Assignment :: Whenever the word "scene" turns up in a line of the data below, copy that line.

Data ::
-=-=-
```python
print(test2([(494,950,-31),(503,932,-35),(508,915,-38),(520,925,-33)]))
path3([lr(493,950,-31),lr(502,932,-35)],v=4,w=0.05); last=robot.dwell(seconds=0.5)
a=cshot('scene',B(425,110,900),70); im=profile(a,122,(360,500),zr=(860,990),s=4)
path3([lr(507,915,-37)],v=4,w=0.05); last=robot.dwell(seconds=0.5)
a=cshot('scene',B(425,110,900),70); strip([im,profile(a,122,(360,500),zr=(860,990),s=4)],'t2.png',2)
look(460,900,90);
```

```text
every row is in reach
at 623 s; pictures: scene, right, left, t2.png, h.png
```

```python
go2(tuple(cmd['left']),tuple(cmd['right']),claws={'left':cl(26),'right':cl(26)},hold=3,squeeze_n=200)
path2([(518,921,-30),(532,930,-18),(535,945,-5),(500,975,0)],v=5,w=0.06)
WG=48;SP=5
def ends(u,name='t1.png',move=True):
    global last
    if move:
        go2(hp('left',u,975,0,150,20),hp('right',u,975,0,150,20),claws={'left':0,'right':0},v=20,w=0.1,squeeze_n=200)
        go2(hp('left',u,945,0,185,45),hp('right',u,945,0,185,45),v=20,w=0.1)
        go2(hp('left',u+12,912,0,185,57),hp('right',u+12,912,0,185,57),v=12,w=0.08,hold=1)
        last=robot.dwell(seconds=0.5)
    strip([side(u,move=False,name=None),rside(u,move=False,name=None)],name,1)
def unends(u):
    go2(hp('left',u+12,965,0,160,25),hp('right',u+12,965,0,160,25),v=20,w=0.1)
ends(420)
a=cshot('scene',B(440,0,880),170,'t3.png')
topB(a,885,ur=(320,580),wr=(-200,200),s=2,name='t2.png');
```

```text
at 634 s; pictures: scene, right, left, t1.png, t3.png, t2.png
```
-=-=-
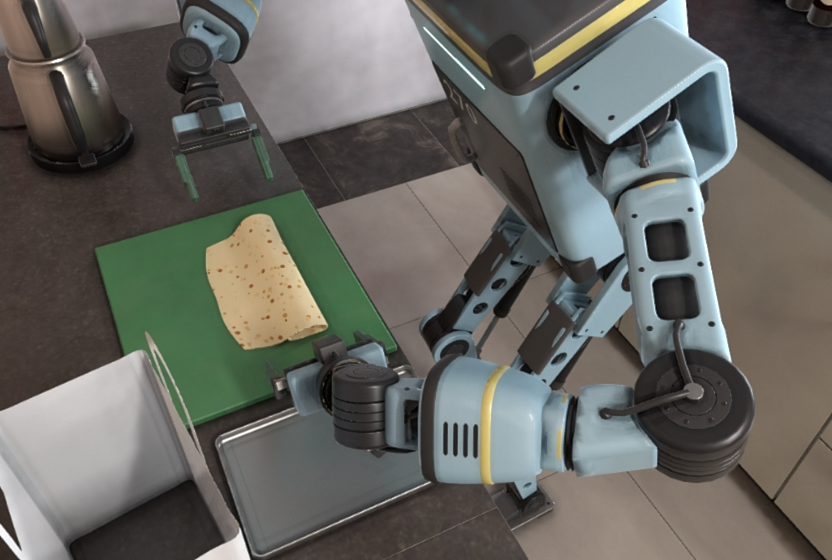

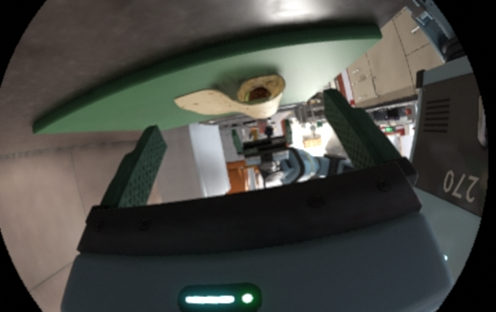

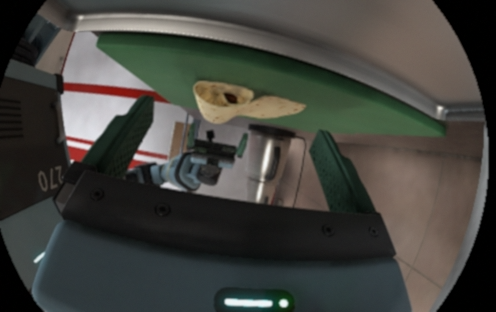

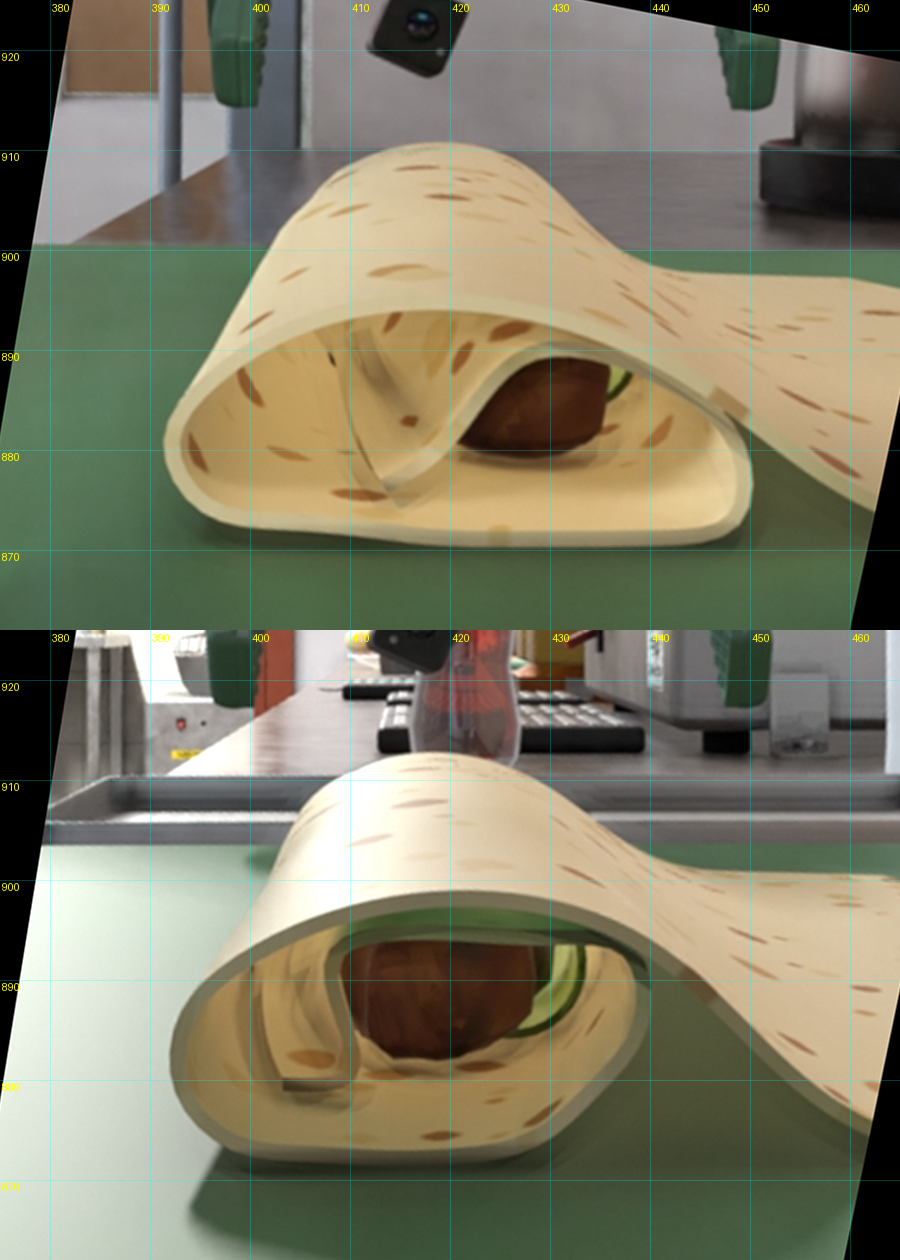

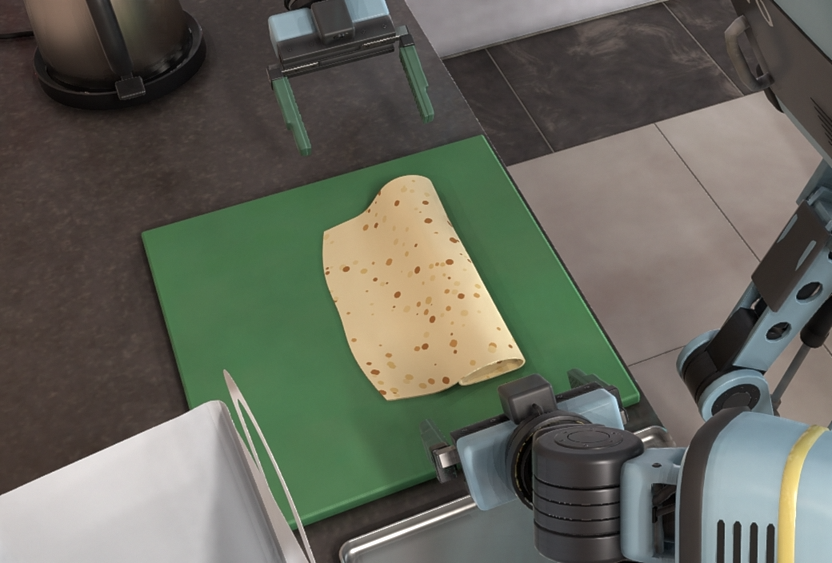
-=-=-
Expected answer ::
a=cshot('scene',B(425,110,900),70); im=profile(a,122,(360,500),zr=(860,990),s=4)
a=cshot('scene',B(425,110,900),70); strip([im,profile(a,122,(360,500),zr=(860,990),s=4)],'t2.png',2)
at 623 s; pictures: scene, right, left, t2.png, h.png
a=cshot('scene',B(440,0,880),170,'t3.png')
at 634 s; pictures: scene, right, left, t1.png, t3.png, t2.png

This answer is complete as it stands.